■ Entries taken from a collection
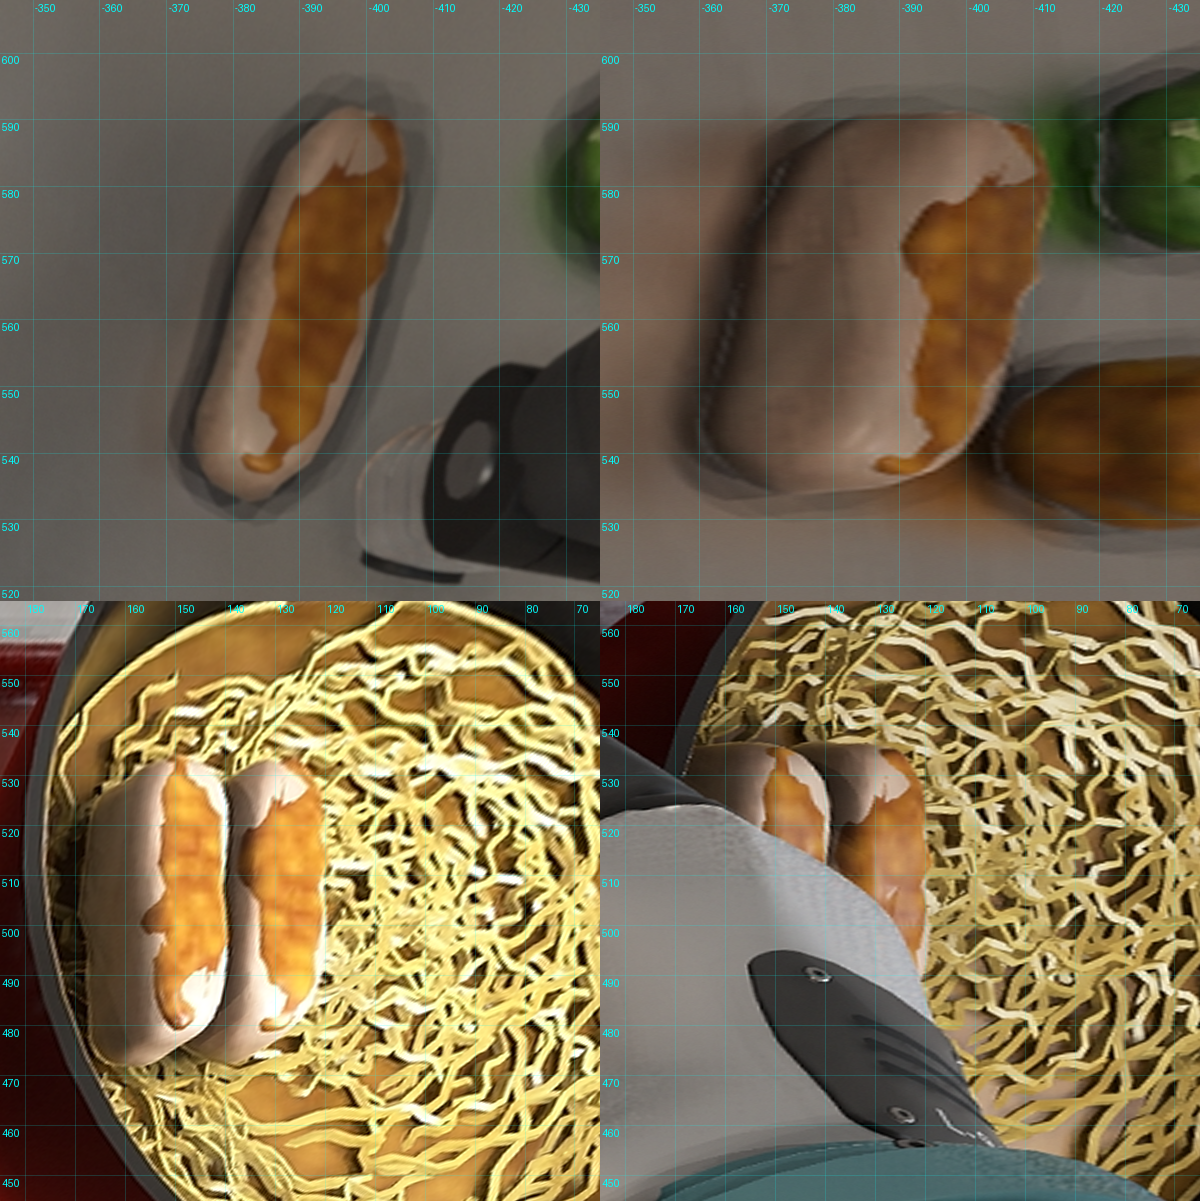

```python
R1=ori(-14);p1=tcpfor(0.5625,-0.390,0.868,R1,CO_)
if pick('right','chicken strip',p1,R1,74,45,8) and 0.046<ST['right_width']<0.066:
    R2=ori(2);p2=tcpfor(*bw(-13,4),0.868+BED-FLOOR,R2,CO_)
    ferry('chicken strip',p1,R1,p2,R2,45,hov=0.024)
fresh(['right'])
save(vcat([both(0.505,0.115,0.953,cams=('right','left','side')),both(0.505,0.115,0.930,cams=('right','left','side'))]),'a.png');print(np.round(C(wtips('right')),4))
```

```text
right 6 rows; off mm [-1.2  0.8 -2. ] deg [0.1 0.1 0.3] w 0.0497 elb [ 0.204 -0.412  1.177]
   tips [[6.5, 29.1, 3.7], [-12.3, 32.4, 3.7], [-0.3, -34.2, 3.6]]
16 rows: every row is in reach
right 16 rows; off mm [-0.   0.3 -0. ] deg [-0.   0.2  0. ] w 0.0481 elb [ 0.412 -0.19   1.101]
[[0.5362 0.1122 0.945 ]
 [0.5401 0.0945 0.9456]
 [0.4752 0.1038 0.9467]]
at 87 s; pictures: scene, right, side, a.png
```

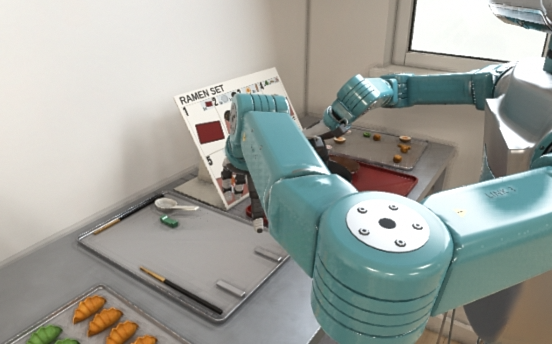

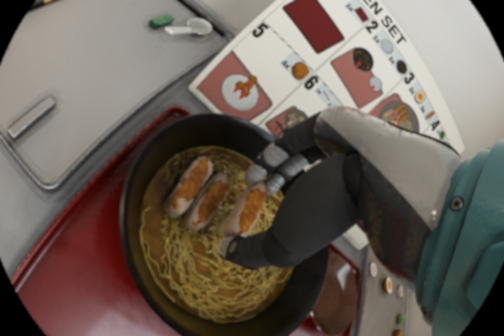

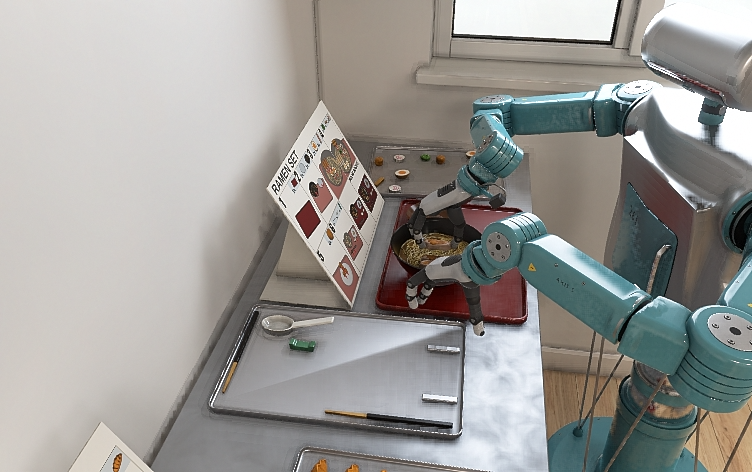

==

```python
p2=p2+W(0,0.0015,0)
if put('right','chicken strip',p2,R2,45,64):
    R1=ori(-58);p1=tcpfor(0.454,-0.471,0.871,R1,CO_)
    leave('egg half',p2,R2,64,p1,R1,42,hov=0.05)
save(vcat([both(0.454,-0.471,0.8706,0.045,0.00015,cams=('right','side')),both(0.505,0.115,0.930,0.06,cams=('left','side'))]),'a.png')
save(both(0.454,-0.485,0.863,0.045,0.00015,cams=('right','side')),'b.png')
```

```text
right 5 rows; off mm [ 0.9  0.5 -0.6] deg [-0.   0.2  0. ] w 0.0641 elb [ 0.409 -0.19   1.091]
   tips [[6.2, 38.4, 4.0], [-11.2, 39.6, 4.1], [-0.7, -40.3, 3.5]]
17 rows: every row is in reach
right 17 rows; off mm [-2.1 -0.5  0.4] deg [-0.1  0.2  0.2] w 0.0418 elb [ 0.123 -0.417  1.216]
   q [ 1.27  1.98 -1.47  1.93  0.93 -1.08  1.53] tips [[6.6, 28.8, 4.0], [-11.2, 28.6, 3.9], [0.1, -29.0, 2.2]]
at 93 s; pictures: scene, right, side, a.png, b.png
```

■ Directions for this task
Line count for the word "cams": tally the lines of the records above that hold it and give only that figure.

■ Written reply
3